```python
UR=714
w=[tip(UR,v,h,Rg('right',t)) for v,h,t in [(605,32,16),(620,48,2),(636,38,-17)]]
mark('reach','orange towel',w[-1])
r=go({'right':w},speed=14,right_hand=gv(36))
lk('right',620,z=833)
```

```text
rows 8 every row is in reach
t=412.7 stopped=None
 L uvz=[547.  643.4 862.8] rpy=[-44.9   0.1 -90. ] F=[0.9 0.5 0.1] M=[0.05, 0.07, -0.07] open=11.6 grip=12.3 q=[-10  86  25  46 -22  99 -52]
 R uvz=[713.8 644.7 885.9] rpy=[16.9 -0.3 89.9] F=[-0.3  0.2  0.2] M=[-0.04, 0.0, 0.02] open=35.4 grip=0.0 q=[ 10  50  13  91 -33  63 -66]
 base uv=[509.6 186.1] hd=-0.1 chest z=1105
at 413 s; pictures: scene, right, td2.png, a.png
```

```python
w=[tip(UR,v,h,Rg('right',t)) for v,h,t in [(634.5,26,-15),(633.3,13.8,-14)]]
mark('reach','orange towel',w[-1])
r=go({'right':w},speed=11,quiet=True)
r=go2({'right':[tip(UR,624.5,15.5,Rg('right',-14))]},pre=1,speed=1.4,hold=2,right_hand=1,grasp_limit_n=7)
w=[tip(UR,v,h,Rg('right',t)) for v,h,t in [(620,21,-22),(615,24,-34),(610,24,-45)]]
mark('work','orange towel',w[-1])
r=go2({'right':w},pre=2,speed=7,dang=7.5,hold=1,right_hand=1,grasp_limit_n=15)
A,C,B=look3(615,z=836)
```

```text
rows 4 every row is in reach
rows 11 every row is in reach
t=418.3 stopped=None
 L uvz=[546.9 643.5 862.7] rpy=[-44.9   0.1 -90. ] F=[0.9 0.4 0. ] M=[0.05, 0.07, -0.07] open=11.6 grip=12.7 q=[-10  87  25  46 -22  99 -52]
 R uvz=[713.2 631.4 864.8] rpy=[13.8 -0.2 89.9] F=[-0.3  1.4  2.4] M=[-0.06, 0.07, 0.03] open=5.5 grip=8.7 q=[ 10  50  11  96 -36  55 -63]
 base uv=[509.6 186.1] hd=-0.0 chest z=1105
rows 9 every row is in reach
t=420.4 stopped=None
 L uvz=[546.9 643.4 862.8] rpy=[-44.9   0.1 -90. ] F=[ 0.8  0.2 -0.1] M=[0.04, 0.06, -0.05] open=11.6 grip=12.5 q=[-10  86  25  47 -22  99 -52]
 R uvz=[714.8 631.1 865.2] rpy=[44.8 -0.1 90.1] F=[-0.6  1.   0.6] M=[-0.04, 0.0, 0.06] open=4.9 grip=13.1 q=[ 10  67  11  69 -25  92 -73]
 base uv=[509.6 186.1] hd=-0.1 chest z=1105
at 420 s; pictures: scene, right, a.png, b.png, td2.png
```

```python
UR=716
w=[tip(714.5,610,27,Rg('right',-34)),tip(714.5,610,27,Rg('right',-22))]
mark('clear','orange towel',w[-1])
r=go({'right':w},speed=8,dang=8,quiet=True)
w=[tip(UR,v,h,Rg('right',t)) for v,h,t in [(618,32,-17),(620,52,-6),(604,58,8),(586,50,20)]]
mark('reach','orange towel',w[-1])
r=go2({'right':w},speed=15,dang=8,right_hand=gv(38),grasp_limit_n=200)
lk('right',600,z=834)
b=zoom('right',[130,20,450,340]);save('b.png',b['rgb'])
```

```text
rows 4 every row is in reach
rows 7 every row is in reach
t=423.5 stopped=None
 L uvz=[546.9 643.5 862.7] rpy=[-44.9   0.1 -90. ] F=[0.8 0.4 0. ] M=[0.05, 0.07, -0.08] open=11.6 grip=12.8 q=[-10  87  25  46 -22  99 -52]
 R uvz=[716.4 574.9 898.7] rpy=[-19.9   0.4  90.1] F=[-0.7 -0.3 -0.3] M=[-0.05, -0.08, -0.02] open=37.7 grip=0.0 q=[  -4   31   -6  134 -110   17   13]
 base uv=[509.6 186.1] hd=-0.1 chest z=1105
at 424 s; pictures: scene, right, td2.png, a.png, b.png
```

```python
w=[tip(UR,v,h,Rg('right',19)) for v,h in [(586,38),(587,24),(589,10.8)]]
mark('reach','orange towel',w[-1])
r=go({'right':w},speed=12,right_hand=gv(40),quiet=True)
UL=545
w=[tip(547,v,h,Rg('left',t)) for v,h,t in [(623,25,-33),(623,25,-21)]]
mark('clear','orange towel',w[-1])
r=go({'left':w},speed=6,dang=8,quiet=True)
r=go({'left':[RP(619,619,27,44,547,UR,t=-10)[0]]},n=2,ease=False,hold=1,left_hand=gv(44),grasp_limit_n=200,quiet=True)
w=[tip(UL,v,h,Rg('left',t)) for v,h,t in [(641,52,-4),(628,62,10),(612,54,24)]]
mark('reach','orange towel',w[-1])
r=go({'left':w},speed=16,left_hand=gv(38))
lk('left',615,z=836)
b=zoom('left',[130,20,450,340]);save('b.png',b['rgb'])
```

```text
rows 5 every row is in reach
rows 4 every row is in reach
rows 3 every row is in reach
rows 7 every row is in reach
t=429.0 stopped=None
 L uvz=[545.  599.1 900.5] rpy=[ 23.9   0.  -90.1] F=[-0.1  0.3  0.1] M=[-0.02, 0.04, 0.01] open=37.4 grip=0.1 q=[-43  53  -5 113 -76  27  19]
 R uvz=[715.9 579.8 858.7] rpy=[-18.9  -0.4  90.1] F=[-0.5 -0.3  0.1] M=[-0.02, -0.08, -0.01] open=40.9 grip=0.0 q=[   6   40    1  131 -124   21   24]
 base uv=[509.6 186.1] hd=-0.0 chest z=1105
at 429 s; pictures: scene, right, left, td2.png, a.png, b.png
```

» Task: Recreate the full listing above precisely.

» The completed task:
```python
UR=714
w=[tip(UR,v,h,Rg('right',t)) for v,h,t in [(605,32,16),(620,48,2),(636,38,-17)]]
mark('reach','orange towel',w[-1])
r=go({'right':w},speed=14,right_hand=gv(36))
lk('right',620,z=833)
```

```text
rows 8 every row is in reach
t=412.7 stopped=None
 L uvz=[547.  643.4 862.8] rpy=[-44.9   0.1 -90. ] F=[0.9 0.5 0.1] M=[0.05, 0.07, -0.07] open=11.6 grip=12.3 q=[-10  86  25  46 -22  99 -52]
 R uvz=[713.8 644.7 885.9] rpy=[16.9 -0.3 89.9] F=[-0.3  0.2  0.2] M=[-0.04, 0.0, 0.02] open=35.4 grip=0.0 q=[ 10  50  13  91 -33  63 -66]
 base uv=[509.6 186.1] hd=-0.1 chest z=1105
at 413 s; pictures: scene, right, td2.png, a.png
```

```python
w=[tip(UR,v,h,Rg('right',t)) for v,h,t in [(634.5,26,-15),(633.3,13.8,-14)]]
mark('reach','orange towel',w[-1])
r=go({'right':w},speed=11,quiet=True)
r=go2({'right':[tip(UR,624.5,15.5,Rg('right',-14))]},pre=1,speed=1.4,hold=2,right_hand=1,grasp_limit_n=7)
w=[tip(UR,v,h,Rg('right',t)) for v,h,t in [(620,21,-22),(615,24,-34),(610,24,-45)]]
mark('work','orange towel',w[-1])
r=go2({'right':w},pre=2,speed=7,dang=7.5,hold=1,right_hand=1,grasp_limit_n=15)
A,C,B=look3(615,z=836)
```

```text
rows 4 every row is in reach
rows 11 every row is in reach
t=418.3 stopped=None
 L uvz=[546.9 643.5 862.7] rpy=[-44.9   0.1 -90. ] F=[0.9 0.4 0. ] M=[0.05, 0.07, -0.07] open=11.6 grip=12.7 q=[-10  87  25  46 -22  99 -52]
 R uvz=[713.2 631.4 864.8] rpy=[13.8 -0.2 89.9] F=[-0.3  1.4  2.4] M=[-0.06, 0.07, 0.03] open=5.5 grip=8.7 q=[ 10  50  11  96 -36  55 -63]
 base uv=[509.6 186.1] hd=-0.0 chest z=1105
rows 9 every row is in reach
t=420.4 stopped=None
 L uvz=[546.9 643.4 862.8] rpy=[-44.9   0.1 -90. ] F=[ 0.8  0.2 -0.1] M=[0.04, 0.06, -0.05] open=11.6 grip=12.5 q=[-10  86  25  47 -22  99 -52]
 R uvz=[714.8 631.1 865.2] rpy=[44.8 -0.1 90.1] F=[-0.6  1.   0.6] M=[-0.04, 0.0, 0.06] open=4.9 grip=13.1 q=[ 10  67  11  69 -25  92 -73]
 base uv=[509.6 186.1] hd=-0.1 chest z=1105
at 420 s; pictures: scene, right, a.png, b.png, td2.png
```

```python
UR=716
w=[tip(714.5,610,27,Rg('right',-34)),tip(714.5,610,27,Rg('right',-22))]
mark('clear','orange towel',w[-1])
r=go({'right':w},speed=8,dang=8,quiet=True)
w=[tip(UR,v,h,Rg('right',t)) for v,h,t in [(618,32,-17),(620,52,-6),(604,58,8),(586,50,20)]]
mark('reach','orange towel',w[-1])
r=go2({'right':w},speed=15,dang=8,right_hand=gv(38),grasp_limit_n=200)
lk('right',600,z=834)
b=zoom('right',[130,20,450,340]);save('b.png',b['rgb'])
```

```text
rows 4 every row is in reach
rows 7 every row is in reach
t=423.5 stopped=None
 L uvz=[546.9 643.5 862.7] rpy=[-44.9   0.1 -90. ] F=[0.8 0.4 0. ] M=[0.05, 0.07, -0.08] open=11.6 grip=12.8 q=[-10  87  25  46 -22  99 -52]
 R uvz=[716.4 574.9 898.7] rpy=[-19.9   0.4  90.1] F=[-0.7 -0.3 -0.3] M=[-0.05, -0.08, -0.02] open=37.7 grip=0.0 q=[  -4   31   -6  134 -110   17   13]
 base uv=[509.6 186.1] hd=-0.1 chest z=1105
at 424 s; pictures: scene, right, td2.png, a.png, b.png
```

```python
w=[tip(UR,v,h,Rg('right',19)) for v,h in [(586,38),(587,24),(589,10.8)]]
mark('reach','orange towel',w[-1])
r=go({'right':w},speed=12,right_hand=gv(40),quiet=True)
UL=545
w=[tip(547,v,h,Rg('left',t)) for v,h,t in [(623,25,-33),(623,25,-21)]]
mark('clear','orange towel',w[-1])
r=go({'left':w},speed=6,dang=8,quiet=True)
r=go({'left':[RP(619,619,27,44,547,UR,t=-10)[0]]},n=2,ease=False,hold=1,left_hand=gv(44),grasp_limit_n=200,quiet=True)
w=[tip(UL,v,h,Rg('left',t)) for v,h,t in [(641,52,-4),(628,62,10),(612,54,24)]]
mark('reach','orange towel',w[-1])
r=go({'left':w},speed=16,left_hand=gv(38))
lk('left',615,z=836)
b=zoom('left',[130,20,450,340]);save('b.png',b['rgb'])
```

```text
rows 5 every row is in reach
rows 4 every row is in reach
rows 3 every row is in reach
rows 7 every row is in reach
t=429.0 stopped=None
 L uvz=[545.  599.1 900.5] rpy=[ 23.9   0.  -90.1] F=[-0.1  0.3  0.1] M=[-0.02, 0.04, 0.01] open=37.4 grip=0.1 q=[-43  53  -5 113 -76  27  19]
 R uvz=[715.9 579.8 858.7] rpy=[-18.9  -0.4  90.1] F=[-0.5 -0.3  0.1] M=[-0.02, -0.08, -0.01] open=40.9 grip=0.0 q=[   6   40    1  131 -124   21   24]
 base uv=[509.6 186.1] hd=-0.0 chest z=1105
at 429 s; pictures: scene, right, left, td2.png, a.png, b.png
```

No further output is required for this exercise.